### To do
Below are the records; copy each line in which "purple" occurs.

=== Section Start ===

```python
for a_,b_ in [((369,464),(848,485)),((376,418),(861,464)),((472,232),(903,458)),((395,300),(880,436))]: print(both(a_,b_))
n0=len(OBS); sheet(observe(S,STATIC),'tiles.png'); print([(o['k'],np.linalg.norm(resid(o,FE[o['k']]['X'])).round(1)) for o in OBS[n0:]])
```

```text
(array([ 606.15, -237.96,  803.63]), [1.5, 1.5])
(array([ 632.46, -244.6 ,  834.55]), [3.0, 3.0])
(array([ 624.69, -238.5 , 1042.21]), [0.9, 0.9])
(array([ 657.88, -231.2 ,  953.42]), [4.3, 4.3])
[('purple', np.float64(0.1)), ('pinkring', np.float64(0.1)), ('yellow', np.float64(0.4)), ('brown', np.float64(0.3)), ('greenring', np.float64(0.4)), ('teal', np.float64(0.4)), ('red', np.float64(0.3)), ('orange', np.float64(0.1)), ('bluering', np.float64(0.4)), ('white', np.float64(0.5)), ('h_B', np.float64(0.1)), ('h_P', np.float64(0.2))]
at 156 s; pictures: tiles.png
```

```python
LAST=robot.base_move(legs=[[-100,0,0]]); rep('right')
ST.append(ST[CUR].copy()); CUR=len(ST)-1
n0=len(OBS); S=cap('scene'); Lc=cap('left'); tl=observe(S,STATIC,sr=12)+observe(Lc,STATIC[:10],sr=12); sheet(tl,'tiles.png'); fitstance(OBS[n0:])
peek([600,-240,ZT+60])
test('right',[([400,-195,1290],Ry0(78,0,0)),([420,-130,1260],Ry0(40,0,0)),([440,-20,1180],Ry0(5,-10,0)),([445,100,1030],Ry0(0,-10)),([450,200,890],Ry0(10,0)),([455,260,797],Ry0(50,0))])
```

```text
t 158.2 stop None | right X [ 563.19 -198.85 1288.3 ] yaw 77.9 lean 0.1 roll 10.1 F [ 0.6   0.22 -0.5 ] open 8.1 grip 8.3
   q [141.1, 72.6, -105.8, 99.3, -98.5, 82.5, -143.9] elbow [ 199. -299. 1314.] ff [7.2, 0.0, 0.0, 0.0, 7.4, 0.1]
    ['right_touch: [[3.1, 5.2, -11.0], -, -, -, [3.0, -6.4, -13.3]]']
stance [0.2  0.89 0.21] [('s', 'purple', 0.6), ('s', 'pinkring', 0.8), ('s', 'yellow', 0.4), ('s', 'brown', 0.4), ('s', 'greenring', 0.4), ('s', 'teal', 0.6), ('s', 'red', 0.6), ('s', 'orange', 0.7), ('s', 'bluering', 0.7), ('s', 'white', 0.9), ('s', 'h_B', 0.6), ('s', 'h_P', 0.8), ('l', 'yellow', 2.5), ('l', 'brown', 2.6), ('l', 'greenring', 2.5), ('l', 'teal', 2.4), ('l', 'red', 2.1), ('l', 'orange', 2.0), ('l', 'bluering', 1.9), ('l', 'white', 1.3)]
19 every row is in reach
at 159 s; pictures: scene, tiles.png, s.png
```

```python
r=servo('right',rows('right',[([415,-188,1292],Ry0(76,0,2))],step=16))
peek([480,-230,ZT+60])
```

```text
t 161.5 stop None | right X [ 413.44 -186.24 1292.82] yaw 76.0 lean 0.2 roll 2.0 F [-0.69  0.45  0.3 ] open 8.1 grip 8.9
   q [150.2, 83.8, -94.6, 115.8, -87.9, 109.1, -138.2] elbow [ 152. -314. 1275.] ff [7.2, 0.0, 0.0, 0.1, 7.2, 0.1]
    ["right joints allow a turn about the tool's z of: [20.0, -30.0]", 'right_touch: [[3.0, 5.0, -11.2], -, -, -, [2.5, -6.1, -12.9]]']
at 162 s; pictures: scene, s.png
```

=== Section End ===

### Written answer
[('purple', np.float64(0.1)), ('pinkring', np.float64(0.1)), ('yellow', np.float64(0.4)), ('brown', np.float64(0.3)), ('greenring', np.float64(0.4)), ('teal', np.float64(0.4)), ('red', np.float64(0.3)), ('orange', np.float64(0.1)), ('bluering', np.float64(0.4)), ('white', np.float64(0.5)), ('h_B', np.float64(0.1)), ('h_P', np.float64(0.2))]
stance [0.2  0.89 0.21] [('s', 'purple', 0.6), ('s', 'pinkring', 0.8), ('s', 'yellow', 0.4), ('s', 'brown', 0.4), ('s', 'greenring', 0.4), ('s', 'teal', 0.6), ('s', 'red', 0.6), ('s', 'orange', 0.7), ('s', 'bluering', 0.7), ('s', 'white', 0.9), ('s', 'h_B', 0.6), ('s', 'h_P', 0.8), ('l', 'yellow', 2.5), ('l', 'brown', 2.6), ('l', 'greenring', 2.5), ('l', 'teal', 2.4), ('l', 'red', 2.1), ('l', 'orange', 2.0), ('l', 'bluering', 1.9), ('l', 'white', 1.3)]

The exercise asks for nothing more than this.